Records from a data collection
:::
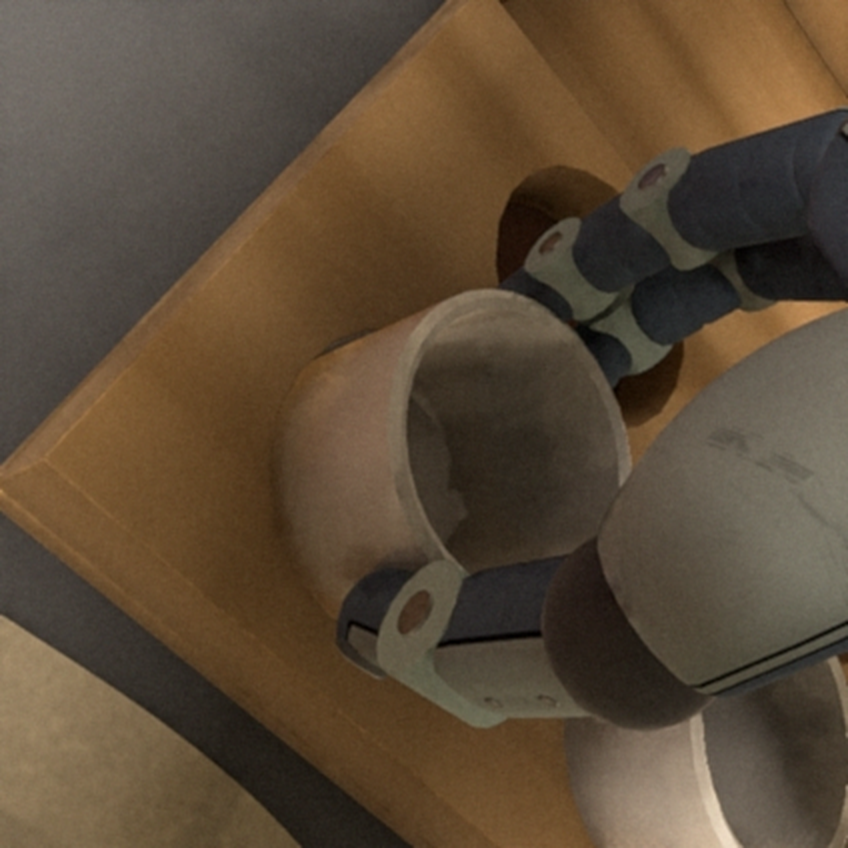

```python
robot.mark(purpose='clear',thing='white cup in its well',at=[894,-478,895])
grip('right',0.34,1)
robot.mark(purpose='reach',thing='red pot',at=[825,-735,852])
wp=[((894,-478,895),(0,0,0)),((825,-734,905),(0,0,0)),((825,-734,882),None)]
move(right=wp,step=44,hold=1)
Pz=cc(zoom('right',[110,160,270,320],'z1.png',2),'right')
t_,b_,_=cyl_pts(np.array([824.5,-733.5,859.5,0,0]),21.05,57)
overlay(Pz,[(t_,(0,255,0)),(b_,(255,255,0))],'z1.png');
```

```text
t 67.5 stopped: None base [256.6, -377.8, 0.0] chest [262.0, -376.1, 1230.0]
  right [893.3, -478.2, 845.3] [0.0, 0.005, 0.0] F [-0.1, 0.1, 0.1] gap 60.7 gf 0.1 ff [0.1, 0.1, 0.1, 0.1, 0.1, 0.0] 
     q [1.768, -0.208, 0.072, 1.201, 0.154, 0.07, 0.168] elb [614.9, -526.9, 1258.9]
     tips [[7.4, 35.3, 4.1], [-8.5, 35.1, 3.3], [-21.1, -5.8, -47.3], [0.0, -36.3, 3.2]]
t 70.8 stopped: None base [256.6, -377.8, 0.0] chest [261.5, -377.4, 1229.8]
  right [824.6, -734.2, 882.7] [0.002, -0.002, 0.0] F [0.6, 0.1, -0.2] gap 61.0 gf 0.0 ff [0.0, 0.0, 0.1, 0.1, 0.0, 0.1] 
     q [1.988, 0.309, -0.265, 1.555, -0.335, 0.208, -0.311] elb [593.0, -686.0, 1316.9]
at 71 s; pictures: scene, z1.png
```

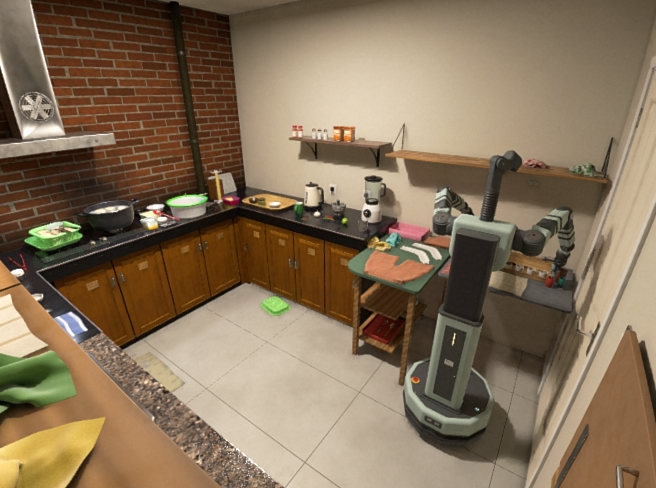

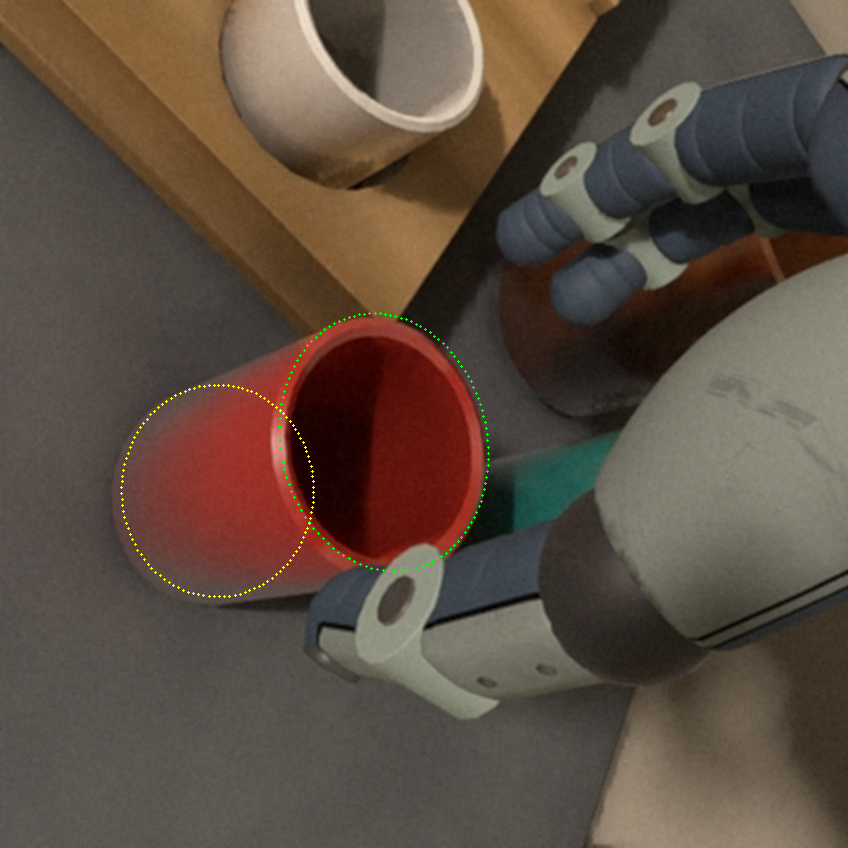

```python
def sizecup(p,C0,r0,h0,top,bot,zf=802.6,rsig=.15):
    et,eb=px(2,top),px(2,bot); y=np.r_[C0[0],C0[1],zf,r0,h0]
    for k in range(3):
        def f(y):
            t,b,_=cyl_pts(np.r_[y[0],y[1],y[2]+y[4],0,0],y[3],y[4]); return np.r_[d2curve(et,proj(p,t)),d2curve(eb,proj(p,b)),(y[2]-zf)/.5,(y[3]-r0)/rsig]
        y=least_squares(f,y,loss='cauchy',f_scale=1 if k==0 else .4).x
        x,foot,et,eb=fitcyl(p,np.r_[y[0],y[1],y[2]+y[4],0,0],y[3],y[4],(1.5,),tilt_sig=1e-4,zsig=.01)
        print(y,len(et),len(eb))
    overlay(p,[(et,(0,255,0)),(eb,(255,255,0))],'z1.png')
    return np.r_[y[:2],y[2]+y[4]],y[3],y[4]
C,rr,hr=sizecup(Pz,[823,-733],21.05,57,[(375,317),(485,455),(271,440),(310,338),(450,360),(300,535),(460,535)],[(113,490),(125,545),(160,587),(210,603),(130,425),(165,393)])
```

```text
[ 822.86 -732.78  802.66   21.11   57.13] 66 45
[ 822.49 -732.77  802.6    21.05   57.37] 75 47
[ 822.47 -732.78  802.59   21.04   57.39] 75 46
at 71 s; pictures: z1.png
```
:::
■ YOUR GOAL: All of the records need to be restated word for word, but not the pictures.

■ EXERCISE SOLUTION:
```python
robot.mark(purpose='clear',thing='white cup in its well',at=[894,-478,895])
grip('right',0.34,1)
robot.mark(purpose='reach',thing='red pot',at=[825,-735,852])
wp=[((894,-478,895),(0,0,0)),((825,-734,905),(0,0,0)),((825,-734,882),None)]
move(right=wp,step=44,hold=1)
Pz=cc(zoom('right',[110,160,270,320],'z1.png',2),'right')
t_,b_,_=cyl_pts(np.array([824.5,-733.5,859.5,0,0]),21.05,57)
overlay(Pz,[(t_,(0,255,0)),(b_,(255,255,0))],'z1.png');
```

```text
t 67.5 stopped: None base [256.6, -377.8, 0.0] chest [262.0, -376.1, 1230.0]
  right [893.3, -478.2, 845.3] [0.0, 0.005, 0.0] F [-0.1, 0.1, 0.1] gap 60.7 gf 0.1 ff [0.1, 0.1, 0.1, 0.1, 0.1, 0.0] 
     q [1.768, -0.208, 0.072, 1.201, 0.154, 0.07, 0.168] elb [614.9, -526.9, 1258.9]
     tips [[7.4, 35.3, 4.1], [-8.5, 35.1, 3.3], [-21.1, -5.8, -47.3], [0.0, -36.3, 3.2]]
t 70.8 stopped: None base [256.6, -377.8, 0.0] chest [261.5, -377.4, 1229.8]
  right [824.6, -734.2, 882.7] [0.002, -0.002, 0.0] F [0.6, 0.1, -0.2] gap 61.0 gf 0.0 ff [0.0, 0.0, 0.1, 0.1, 0.0, 0.1] 
     q [1.988, 0.309, -0.265, 1.555, -0.335, 0.208, -0.311] elb [593.0, -686.0, 1316.9]
at 71 s; pictures: scene, z1.png
```



```python
def sizecup(p,C0,r0,h0,top,bot,zf=802.6,rsig=.15):
    et,eb=px(2,top),px(2,bot); y=np.r_[C0[0],C0[1],zf,r0,h0]
    for k in range(3):
        def f(y):
            t,b,_=cyl_pts(np.r_[y[0],y[1],y[2]+y[4],0,0],y[3],y[4]); return np.r_[d2curve(et,proj(p,t)),d2curve(eb,proj(p,b)),(y[2]-zf)/.5,(y[3]-r0)/rsig]
        y=least_squares(f,y,loss='cauchy',f_scale=1 if k==0 else .4).x
        x,foot,et,eb=fitcyl(p,np.r_[y[0],y[1],y[2]+y[4],0,0],y[3],y[4],(1.5,),tilt_sig=1e-4,zsig=.01)
        print(y,len(et),len(eb))
    overlay(p,[(et,(0,255,0)),(eb,(255,255,0))],'z1.png')
    return np.r_[y[:2],y[2]+y[4]],y[3],y[4]
C,rr,hr=sizecup(Pz,[823,-733],21.05,57,[(375,317),(485,455),(271,440),(310,338),(450,360),(300,535),(460,535)],[(113,490),(125,545),(160,587),(210,603),(130,425),(165,393)])
```

```text
[ 822.86 -732.78  802.66   21.11   57.13] 66 45
[ 822.49 -732.77  802.6    21.05   57.37] 75 47
[ 822.47 -732.78  802.59   21.04   57.39] 75 46
at 71 s; pictures: z1.png
```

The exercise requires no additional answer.